About Artists on Writers


•••



Writers will always find inspiration in the visions of artists, always feeling compelled to tell the stories behind the moments captured in artists’ unforgettable images,




Just as,




Artists will always find inspiration in the words of writers, always feeling compelled to lend visual reality and habitat to the characters described in the scribe’s haunting words.













Critics consider Maya Angelou’s most important writing to be her seven autobiographies, thinly disguised as novels, beginning with
I Know Why the Caged Bird Sings (1969). The depiction of her childhood rape, compounded by institutionalized racism, which serves as the core of her first book, has resulted in the work being regularly banned by schools and libraries, yet praised as a lifesaving resource by rape victims and counselors.






Reading
I Know Why… has become almost a rite of passage for teenaged girls. Her mother’s boyfriend raped her. Maya told her brother about the assault. The rapist was arrested and found guilty. He served his sentence of one day in jail. Justice awaited him upon release. In four days he was killed. Maya’s uncles were suspected. Young Maya’s psyche was gravely affected. She became mute, unable to speak for the next five years, knowing her voice, her words, had the power to kill.

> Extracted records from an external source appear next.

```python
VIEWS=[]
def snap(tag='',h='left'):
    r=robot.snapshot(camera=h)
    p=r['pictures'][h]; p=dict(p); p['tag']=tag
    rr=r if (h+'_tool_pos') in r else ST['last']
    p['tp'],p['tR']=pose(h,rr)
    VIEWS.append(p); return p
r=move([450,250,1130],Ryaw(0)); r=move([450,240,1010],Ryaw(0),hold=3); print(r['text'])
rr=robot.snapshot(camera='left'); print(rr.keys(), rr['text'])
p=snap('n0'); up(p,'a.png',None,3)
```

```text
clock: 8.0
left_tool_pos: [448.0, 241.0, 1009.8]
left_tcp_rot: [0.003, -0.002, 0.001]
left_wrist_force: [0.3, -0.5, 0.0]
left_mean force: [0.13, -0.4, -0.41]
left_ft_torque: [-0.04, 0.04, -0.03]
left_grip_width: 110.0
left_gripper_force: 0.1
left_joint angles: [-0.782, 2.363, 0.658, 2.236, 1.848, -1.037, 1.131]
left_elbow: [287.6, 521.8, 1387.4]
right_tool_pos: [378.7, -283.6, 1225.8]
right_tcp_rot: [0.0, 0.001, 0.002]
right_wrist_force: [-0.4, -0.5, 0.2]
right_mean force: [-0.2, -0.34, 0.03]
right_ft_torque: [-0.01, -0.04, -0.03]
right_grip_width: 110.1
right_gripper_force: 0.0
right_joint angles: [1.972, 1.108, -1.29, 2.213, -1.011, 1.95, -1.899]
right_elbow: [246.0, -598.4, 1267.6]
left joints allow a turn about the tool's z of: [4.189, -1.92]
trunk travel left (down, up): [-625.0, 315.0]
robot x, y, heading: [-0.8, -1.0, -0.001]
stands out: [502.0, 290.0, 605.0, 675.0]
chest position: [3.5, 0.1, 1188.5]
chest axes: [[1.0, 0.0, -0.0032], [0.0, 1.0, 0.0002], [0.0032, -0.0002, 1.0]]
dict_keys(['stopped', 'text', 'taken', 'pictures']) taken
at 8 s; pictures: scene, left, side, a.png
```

Her respect for “the word” would evolve into her becoming not only a particularly sensitive and acute witness and observer of her life and times, but a writer and poet whose voice has inspired and changed the lives of generations of the oppressed and the rebellious.She would come to be friends with other masters of the written and spoken word who “moved mountains” with their voices:Martin Luther King, Malcolm X, and James Baldwin among others.


Maya went on to become a Renaissance woman of the working-class and lower depths of the Black American experience.Her resume reads as if written by Dante, but it’s accented throughout with the arts. Maya Anelou was a prostitute, but also a cast member of Porgy and Bess.She was a fry cook and a trolley-car conductor, but also a nightclub dancer and singer.In later life she became the Northern coordinator for the Southern Christian Leadership Conference, a leading organization in the American civil rights movement, and worked as a reporter doing dangerous duty in strife-riven Egypt and Ghana. She taught as a professor, received major recognition including the Presidential Medal of Freedom, the highest civilian award in the United States, and lectured internationally at colleges, churches and other venues incessantly, mostly about civil and human rights and poetry.It was as if she were making up for her years of being voiceless by never again allowing for even a moment’s silence when she could be continuing her conversation with her “prayer” for life.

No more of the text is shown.